Lloyds Bank Chairman Wants Britain to Set Own Financial Rules

LONDON (Reuters) —
A doorman stands on duty at the Lloyd’s Building in the City of London financial district, London. (Reuters/Toby Melville)

Britain must have a significant say in setting its own financial rules after it leaves the European Union, Lloyds Banking Group Chairman Norman Blackwell said on Wednesday.

“We couldn’t allow our financial services to be dictated to without having a say in how those regulations work,” Blackwell told a conference on Brexit and financial services in London.

The EU and Britain are due to begin talks on the future of their trading relations, including how much access banks, insurers and asset managers in the City of London financial district will have to the EU market after Brexit.

Britain’s financial sector has proposed a “mutual recognition” pact whereby Britain and the EU accept the broad thrust of each other’s rules to allow two-way market access.

If access from Europe to London as a global centre of liquidity is blocked, the result will be fragmentation of markets with the main cost falling on European companies that have less ready access to global markets, Blackwell said.

The current EU system of access for financial services firms is based on “equivalence,” whereby the bloc grants access if a foreign bank or insurer’s home rules are aligned with the EU’s.

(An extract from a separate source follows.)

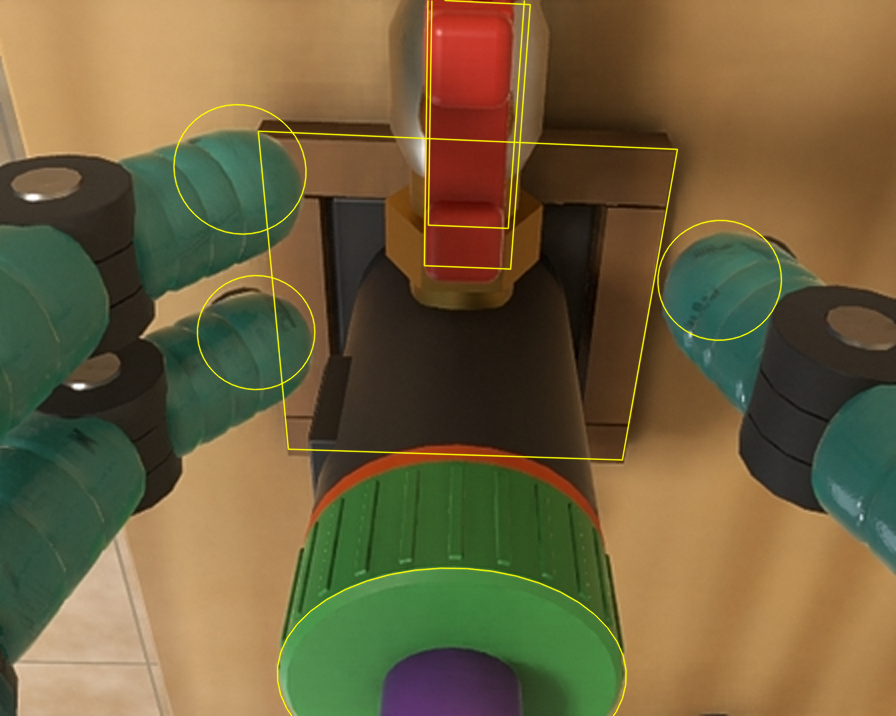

This forces countries like Switzerland to copy the bloc’s standards in return for market access.

Mark Hoban, the former City minister who chaired a panel that wrote the “mutual recognition” proposal, said it could be incorporoated into a broader, bespoke free trade agreement.

“It’s pretty clear that the basis we are ending up with is a free trade agreement with additions to it,” Blackwell agreed.

Although reaching agreement on financial services and regulatory cooperation will be difficult, Blackwell said there was “a growing recognition around Europe that we need some arrangement that suits the interests of both sides”.

Nevertheless, many banks, insurers and asset managers in Britain, have applied for licences to staff new hubs in the EU to ensure continued links with customers there in case there is no favourable market access.

Alan Houmann, head of government affairs at Citibank in Europe, said anything agreed this year on the future shape of trade relations will only be “aspirational” and could be changed later in detailed negotiations that could last years.